By explicitly modeling the "curse of dimensionality" as Theorem 3.5, the conclusion that "sampling must occur on the semantic manifold" becomes clear, showing a rare and strong causal link between theory and method.
The "LLM = Computational Thymus" metaphor is not only easy to communicate but naturally explains why LLMs outperform GANs in generating hard negatives: their output already exists within the VLM's shared semantic space.
Defining the inference score as \(s^+ - \lambda s^-\) instead of only \(s^+\) explicitly utilizes the "non-self" knowledge acquired during training, offering a new paradigm for future OOD scoring.

Limitations & Future Work¶

Antibody quality is entirely dependent on the LLM; the authors admit the system's safety is upper-bounded by the LLM's "imagination" (Wasserstein alignment).
The \(\delta_{safe}, \delta_{risk}\) in the band-pass filter and the \(\tau_{evt}\) in EVT are empirical settings; tuning costs can be high when the number of classes is very large.
The paper does not provide public code or antibody generation prompt templates, making reproduction difficult.
Antibody generation is an offline, one-time step; if ID categories expand dynamically, the three-stage pipeline must be re-executed.

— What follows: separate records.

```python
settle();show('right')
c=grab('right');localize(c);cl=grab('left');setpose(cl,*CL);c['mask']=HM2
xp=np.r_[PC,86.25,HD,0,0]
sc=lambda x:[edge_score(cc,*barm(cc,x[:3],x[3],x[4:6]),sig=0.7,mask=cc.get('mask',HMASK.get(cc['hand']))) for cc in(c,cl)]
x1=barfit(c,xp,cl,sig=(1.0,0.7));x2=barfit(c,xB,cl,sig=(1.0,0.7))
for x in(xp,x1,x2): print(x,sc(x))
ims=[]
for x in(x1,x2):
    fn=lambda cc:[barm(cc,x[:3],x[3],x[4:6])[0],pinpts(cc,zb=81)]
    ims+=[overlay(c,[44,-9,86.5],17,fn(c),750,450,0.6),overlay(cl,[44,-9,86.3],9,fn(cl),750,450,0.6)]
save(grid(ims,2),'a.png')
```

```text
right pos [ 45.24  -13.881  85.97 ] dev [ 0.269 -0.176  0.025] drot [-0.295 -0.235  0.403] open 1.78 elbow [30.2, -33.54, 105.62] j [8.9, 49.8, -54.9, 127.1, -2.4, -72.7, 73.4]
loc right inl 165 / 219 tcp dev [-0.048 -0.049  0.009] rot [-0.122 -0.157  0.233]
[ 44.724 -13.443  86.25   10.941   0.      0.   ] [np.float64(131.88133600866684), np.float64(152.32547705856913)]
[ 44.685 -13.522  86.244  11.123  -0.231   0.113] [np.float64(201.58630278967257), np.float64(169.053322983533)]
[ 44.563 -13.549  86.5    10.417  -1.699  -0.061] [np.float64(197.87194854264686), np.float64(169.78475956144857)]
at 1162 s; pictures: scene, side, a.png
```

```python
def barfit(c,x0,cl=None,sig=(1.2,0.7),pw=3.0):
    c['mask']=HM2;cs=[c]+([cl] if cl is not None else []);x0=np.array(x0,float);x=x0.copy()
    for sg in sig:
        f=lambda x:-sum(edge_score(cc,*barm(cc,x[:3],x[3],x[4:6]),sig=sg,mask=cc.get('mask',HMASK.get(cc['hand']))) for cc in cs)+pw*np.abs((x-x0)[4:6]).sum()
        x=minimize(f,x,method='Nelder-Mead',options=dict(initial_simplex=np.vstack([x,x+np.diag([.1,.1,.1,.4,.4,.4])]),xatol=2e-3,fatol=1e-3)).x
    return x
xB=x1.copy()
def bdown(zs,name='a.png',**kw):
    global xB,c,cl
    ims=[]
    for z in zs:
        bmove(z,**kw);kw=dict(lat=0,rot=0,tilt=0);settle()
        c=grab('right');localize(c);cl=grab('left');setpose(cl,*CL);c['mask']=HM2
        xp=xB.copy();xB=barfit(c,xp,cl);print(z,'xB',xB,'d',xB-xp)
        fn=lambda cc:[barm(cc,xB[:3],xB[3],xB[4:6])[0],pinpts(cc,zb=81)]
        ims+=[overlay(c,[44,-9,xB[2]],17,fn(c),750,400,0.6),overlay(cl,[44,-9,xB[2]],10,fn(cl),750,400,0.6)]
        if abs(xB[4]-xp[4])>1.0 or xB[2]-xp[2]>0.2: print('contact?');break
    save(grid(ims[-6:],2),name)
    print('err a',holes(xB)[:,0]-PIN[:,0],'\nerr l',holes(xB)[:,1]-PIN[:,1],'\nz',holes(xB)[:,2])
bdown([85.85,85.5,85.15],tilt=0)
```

vs MCM (Ming et al., 2022): MCM only uses class-name text embeddings for maximum concept matching and is reactive; Immuno-VLM actively generates negative textual concepts to formalize boundaries.
vs Classical AIS / Negative Selection: Classical AIS generates detectors in pixel or random bit space, which Theorem 3.5 proves non-scalable; this work migrates detectors to the semantic space.
vs Energy / ASH etc. (Discriminative OOD): These methods only look at activation magnitudes without explicitly using "non-self" information; the \(S_{DIS}\) in this paper merges discriminative and generative lines of thought.

Rating¶

Novelty: ⭐⭐⭐⭐⭐ Adapting immunological negative selection to VLMs with a clear mathematical mapping is unique.
Experimental Thoroughness: ⭐⭐⭐⭐ Evaluated on ImageNet-1K and three OOD benchmarks with complete ablations; would be even stronger with ViT-L/14 and LLaVA-style MLLMs.
Writing Quality: ⭐⭐⭐⭐ Vivid analogies with theorem-method correspondence; however, related work citations are a bit too dense, affecting readability.
Value: ⭐⭐⭐⭐ Provides a practical path for "open-world VLM safety" without moving the backbone using an LLM as a thymus; high industrial deployability.